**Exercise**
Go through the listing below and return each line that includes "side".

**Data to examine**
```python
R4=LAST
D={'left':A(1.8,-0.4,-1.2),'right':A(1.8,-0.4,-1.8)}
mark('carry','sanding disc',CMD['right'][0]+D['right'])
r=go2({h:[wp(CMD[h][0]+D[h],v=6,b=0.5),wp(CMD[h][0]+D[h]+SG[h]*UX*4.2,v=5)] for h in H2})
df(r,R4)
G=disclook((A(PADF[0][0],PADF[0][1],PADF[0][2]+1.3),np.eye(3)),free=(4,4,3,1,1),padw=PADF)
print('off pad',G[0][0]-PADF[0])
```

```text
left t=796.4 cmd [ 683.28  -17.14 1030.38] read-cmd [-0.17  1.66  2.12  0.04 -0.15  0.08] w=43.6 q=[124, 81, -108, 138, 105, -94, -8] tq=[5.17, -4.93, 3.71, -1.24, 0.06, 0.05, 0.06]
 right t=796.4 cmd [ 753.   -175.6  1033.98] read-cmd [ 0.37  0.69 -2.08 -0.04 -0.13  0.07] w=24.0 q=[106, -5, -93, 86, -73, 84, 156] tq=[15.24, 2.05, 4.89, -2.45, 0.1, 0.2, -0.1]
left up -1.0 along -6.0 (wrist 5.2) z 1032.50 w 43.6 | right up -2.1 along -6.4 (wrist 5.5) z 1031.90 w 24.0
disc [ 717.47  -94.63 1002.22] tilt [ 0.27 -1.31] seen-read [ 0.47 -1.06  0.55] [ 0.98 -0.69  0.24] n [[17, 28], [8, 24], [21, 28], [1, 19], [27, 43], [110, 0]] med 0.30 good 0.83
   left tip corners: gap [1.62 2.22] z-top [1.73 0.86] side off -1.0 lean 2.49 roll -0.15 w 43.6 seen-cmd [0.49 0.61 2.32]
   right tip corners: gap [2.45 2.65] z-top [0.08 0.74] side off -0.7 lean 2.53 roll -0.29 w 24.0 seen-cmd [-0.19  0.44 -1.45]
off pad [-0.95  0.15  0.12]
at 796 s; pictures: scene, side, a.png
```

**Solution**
   left tip corners: gap [1.62 2.22] z-top [1.73 0.86] side off -1.0 lean 2.49 roll -0.15 w 43.6 seen-cmd [0.49 0.61 2.32]
   right tip corners: gap [2.45 2.65] z-top [0.08 0.74] side off -0.7 lean 2.53 roll -0.29 w 24.0 seen-cmd [-0.19  0.44 -1.45]
at 796 s; pictures: scene, side, a.png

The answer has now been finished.